About half of all men between the ages of 40 and 70 suffer from erectile dysfunction. These can be more or less pronounced. The causes of erectile dysfunction are very different. Disturbances in the nervous system, in the blood vessels of the erectile tissue and in the erectile tissue itself can prevent an erection. The reasons for these disorders can be very different. Injuries or operations in the pelvic and genital area can prevent blood from flowing into the erectile tissue and thus hinder an erection.

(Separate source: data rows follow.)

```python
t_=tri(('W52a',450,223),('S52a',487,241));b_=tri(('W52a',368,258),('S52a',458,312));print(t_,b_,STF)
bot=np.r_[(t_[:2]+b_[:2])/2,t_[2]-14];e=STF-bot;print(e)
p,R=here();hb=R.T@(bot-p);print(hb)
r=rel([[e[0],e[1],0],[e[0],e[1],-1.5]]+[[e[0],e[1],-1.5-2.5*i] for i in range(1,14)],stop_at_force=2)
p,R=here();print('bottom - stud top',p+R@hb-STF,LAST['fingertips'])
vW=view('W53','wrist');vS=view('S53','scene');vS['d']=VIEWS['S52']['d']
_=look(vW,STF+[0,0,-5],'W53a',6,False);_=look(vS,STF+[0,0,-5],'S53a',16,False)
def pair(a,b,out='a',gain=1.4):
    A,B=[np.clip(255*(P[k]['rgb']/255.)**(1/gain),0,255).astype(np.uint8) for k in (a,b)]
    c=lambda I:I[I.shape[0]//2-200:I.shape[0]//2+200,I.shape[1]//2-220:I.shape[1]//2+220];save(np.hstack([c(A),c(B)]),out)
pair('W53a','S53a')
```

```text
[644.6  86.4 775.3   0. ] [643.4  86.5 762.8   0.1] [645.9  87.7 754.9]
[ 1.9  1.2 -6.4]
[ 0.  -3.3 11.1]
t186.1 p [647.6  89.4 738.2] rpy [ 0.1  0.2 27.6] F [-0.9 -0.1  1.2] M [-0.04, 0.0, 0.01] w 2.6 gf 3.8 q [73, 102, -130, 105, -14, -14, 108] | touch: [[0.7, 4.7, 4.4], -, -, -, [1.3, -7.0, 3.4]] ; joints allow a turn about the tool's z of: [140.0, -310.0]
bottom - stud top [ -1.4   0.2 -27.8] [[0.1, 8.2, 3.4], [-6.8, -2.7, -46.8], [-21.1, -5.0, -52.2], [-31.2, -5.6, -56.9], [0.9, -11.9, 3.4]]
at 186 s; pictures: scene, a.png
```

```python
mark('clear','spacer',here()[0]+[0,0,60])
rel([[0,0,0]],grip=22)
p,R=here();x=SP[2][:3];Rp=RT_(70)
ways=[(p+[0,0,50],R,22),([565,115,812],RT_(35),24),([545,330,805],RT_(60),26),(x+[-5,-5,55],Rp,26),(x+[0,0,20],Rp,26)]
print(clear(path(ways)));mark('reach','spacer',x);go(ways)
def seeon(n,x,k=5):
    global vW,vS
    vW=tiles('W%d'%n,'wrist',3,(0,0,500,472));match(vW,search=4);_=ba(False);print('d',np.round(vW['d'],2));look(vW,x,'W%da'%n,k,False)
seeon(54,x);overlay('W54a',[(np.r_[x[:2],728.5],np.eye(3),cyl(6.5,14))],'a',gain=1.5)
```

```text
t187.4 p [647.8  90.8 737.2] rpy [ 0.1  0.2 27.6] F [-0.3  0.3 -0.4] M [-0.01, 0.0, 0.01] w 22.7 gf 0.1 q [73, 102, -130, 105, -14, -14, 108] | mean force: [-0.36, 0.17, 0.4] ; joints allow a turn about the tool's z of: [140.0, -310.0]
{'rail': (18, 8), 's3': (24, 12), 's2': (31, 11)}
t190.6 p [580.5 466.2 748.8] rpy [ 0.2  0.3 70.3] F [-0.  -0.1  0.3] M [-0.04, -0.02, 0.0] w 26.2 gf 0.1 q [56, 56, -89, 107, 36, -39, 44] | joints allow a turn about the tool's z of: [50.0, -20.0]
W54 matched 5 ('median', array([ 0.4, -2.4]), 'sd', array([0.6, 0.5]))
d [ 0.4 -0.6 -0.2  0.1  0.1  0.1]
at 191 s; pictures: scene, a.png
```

If not enough blood flows into the erectile tissue, the vascular plexuses cannot fill up with sufficient blood. The desired erection of the penis does not occur. A disruption of the venous drainage is also a hindrance to an erection. If the venous blood flows out of the penile cavernous body directly, the erection cannot be maintained for long.
Atherosclerosis can also lead to erectile dysfunction. In arteriosclerosis, the arterial blood vessels in the body are calcified. As a result, the blood can no longer flow freely. The disturbed blood flow is also noticeable on the penis. If the blood flow is too low, the erectile tissue cannot fill with blood. An erection of the penis is therefore not possible. The risk factors of erectile dysfunction include obesity, arteriosclerosis, high blood pressure, sedentary lifestyle, diabetes mellitus, smoking and excessive alcohol consumption.
The erectile tissue of the anus can cause discomfort in the form of hemorrhoids. When the blood vessels expand, the vascular plexus sinks downwards. The most common cause is strong pressure during bowel movements. Pregnant women also often have problems with hemorrhoids.